Q) I have heard some good things about vitamin K2. What can you tell me about it?
A) Vitamin K2 (menaquinone) is one of the least discussed and little known vitamins which is a shame given the large role it plays in maintaining and enhancing our health.
For the longest time, it has been lumped together with its more prominent relative Vitamin K1, a vitamin famous for rescuing patients whose blood has become too thin as a result of warfarin treatment. But K1 & K2 are in fact very different both in terms of their molecular structures as well as their impact on human health. They also differ in terms of what to eat in order to boost your levels as well as how likely you are to be deficient in either of them.
Whereas K1 comes from green leafy vegetables, an adequate supply of Vitamin K2 requires consuming meat, in particular organ meat. Other sources of K2 include egg yolks as well as high fat dairy products including hard cheeses made with whole milk.
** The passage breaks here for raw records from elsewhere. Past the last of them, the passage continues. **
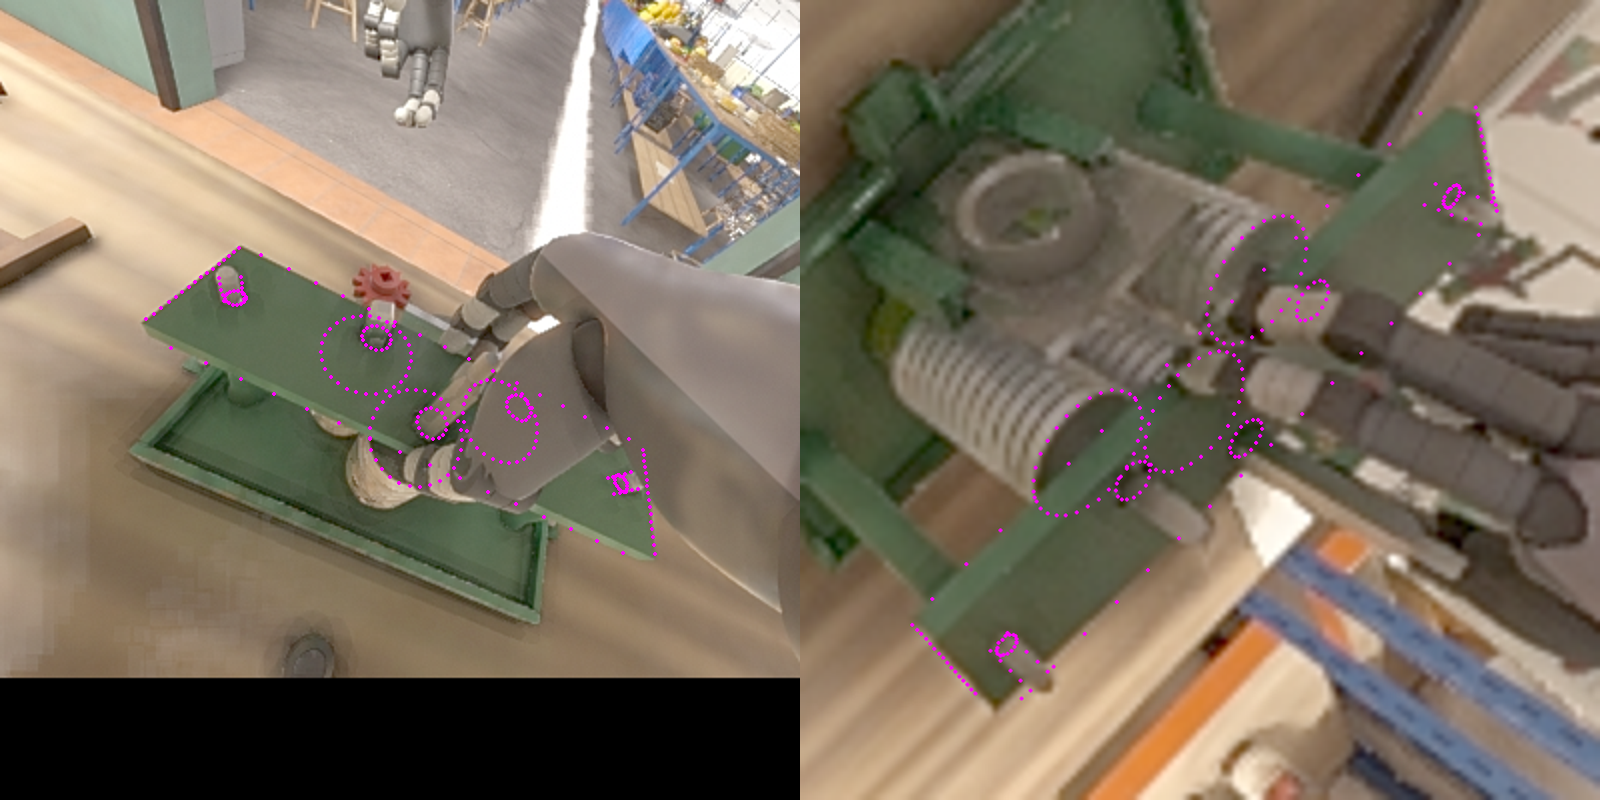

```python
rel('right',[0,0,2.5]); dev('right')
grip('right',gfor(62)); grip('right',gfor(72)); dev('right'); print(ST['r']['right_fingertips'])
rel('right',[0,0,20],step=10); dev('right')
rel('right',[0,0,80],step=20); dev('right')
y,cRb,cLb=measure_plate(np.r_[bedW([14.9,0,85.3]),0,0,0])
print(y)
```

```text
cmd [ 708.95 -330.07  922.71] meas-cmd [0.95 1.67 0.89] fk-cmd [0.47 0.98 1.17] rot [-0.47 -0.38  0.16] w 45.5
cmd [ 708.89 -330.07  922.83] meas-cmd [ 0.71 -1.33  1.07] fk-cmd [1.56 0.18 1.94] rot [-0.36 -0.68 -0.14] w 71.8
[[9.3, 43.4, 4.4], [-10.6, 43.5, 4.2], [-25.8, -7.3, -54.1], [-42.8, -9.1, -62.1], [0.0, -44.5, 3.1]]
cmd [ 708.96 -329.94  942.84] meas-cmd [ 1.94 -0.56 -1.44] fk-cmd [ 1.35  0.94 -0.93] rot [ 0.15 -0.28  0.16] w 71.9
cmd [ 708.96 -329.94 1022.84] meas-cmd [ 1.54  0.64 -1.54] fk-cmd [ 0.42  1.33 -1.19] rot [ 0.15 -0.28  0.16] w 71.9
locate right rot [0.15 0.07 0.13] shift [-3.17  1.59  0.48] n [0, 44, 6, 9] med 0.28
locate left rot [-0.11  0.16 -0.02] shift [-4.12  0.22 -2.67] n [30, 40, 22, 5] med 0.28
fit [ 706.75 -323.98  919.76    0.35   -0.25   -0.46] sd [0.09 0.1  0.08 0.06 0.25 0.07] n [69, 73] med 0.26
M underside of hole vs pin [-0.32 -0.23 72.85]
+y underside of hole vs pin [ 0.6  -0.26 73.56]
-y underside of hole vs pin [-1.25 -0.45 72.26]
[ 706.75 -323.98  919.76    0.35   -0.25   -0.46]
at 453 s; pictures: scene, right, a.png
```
For vegetarians, the only source of K2 is natto, a fermented soy food popular in eastern Japan. The source of the K2 is not the actual soy beans themselves (hence other more readily available soy products are not considered sources) but the particular species of bacteria used in the fermentation process.
While a deficiency in K1 is relatively rare, that is not believed to be the case for K2. Despite the fact it comes from animal sources and most of us eat plenty of that, experts feel that it is at all uncommon for people to have low K2 levels.
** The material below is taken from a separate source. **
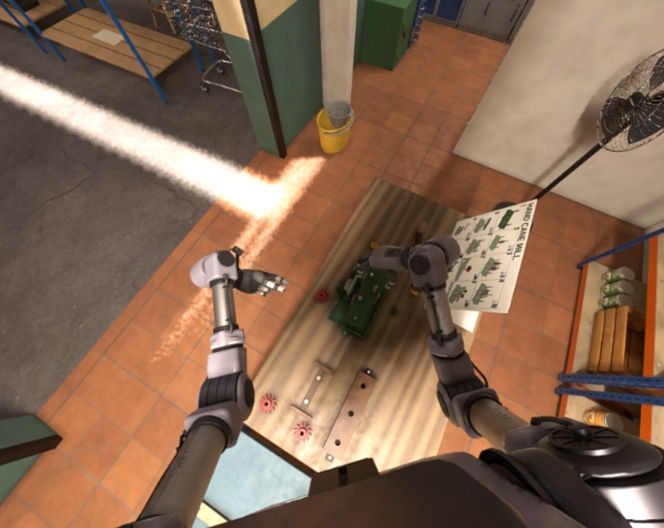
As for the benefits of K2, the list seems to be going by the year. It’s most prominent role may be in optimizing bone health. K2 activates osteocalcin (a protein secreted by our osteoblasts, the cells that build up our bones) which acts to draw calcium into our bones making them larger and stronger.
K2 also, when combined with Vitamin D3, slows down the activity of our osteoclasts, the cells that are responsible for eating away at our existing bone. The net effect is healthier bones that are less likely to fracture. Given its role, there is currently a lot of research going into whether we should start recommending K2 supplementation to those whose bones have been found to be too thin for their respective age (a condition known as osteopenia or, in its more severe form, osteoporosis). This function of K2 may well make calcium supplements a viable treatment option once again as well.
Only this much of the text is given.